The Norwich Northern Distributor Road, now officially named the Broadland Northway (but commonly known as the NDR) is a 12.4 mile dual-carriageway linking the A47 to the south east of the city to the proposed Rackheath Eco-town and Norwich International Airport to the north of Norwich before finishing at the A1067 Fakenham Road to the north west of the city. The road is designated the A1270, and in Spring 2018 was named the Broadland Northway.

It was given 'Programme Entry' status by the Department for Transport in December 2009. On 2 June 2015 the scheme was given the final go ahead, the road was completed on 17 April 2018, the western section having opened in late 2017.

The project was initially for a road from the A47 to the west of Norwich at Easton passing to the north of the city and linking to the A47 to the east near Postwick. The project was later scaled back to start at the A1067 road.

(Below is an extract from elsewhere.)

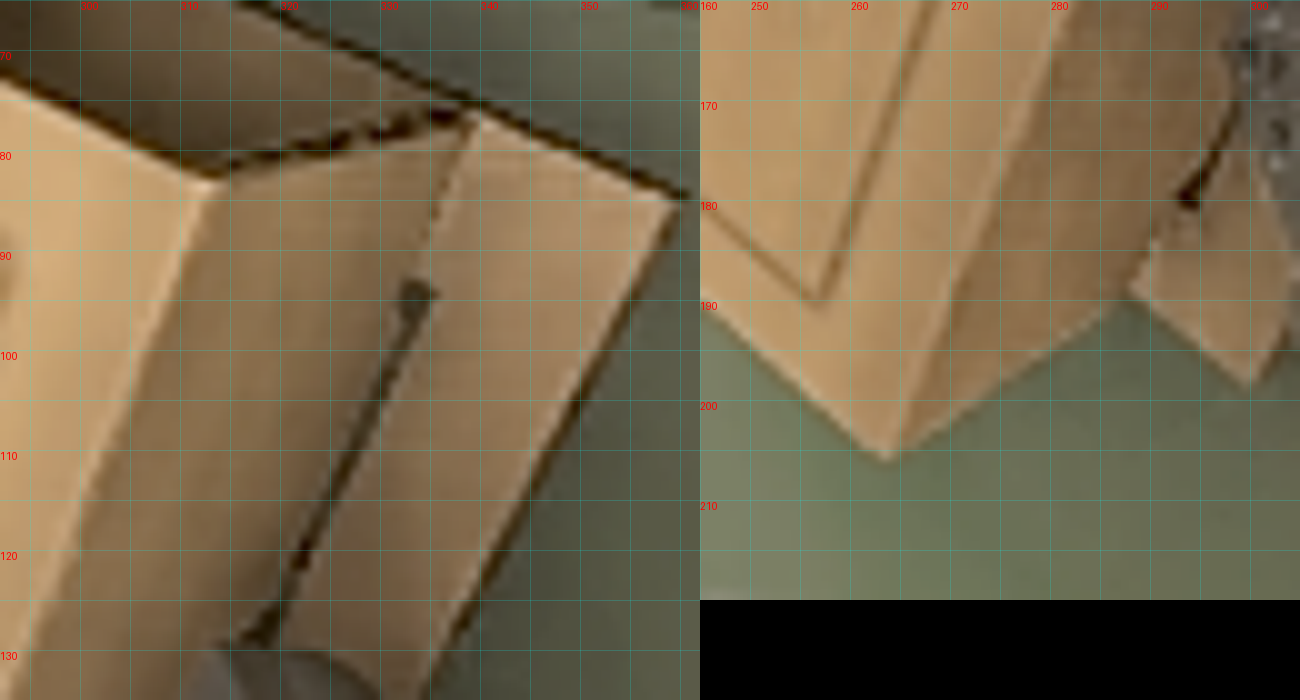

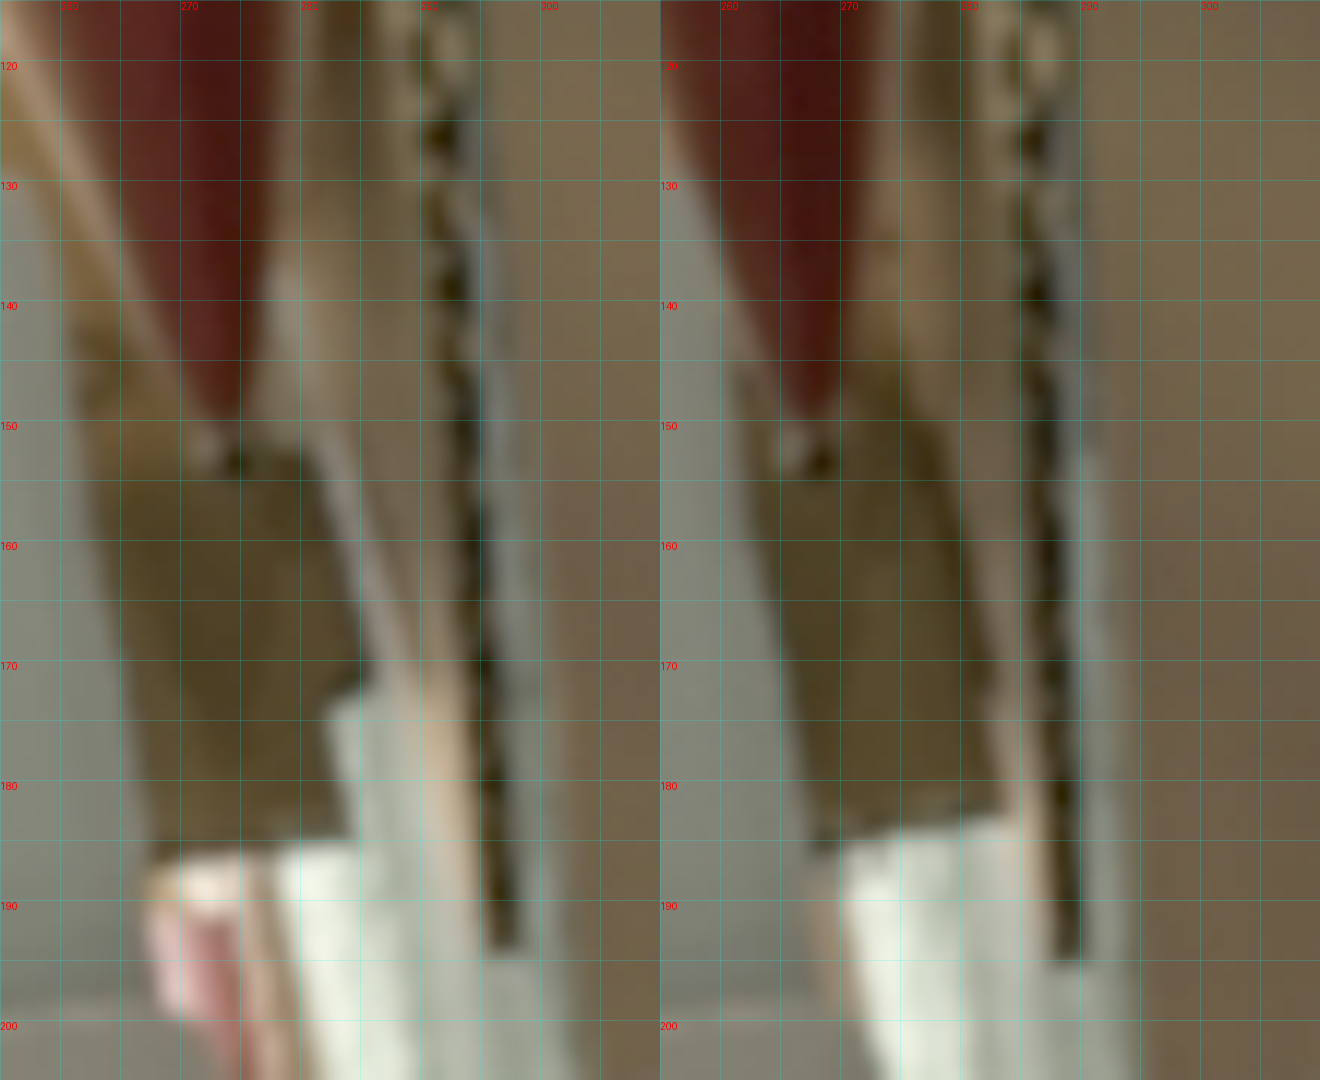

Norfolk County Council has announced that it is committed to providing the final section from the A1067 to the A47 at Easton to the west of Norwich, with the project being called the Norwich Western Link, and has made its delivery one of its three main Highways Objectives (2017) committing £400,000 for further investigation of a potential route.

==Description==
The road has three distinct sections outlined below:

===Postwick Hub===
The £21 million Postwick Hub scheme at the start of the NDR road is in the district of Broadland to the east of Norwich and includes development of the A47/A1042 junction and also a further 500 parking places at the Postwick Park and ride (one of six Norwich park and ride sites).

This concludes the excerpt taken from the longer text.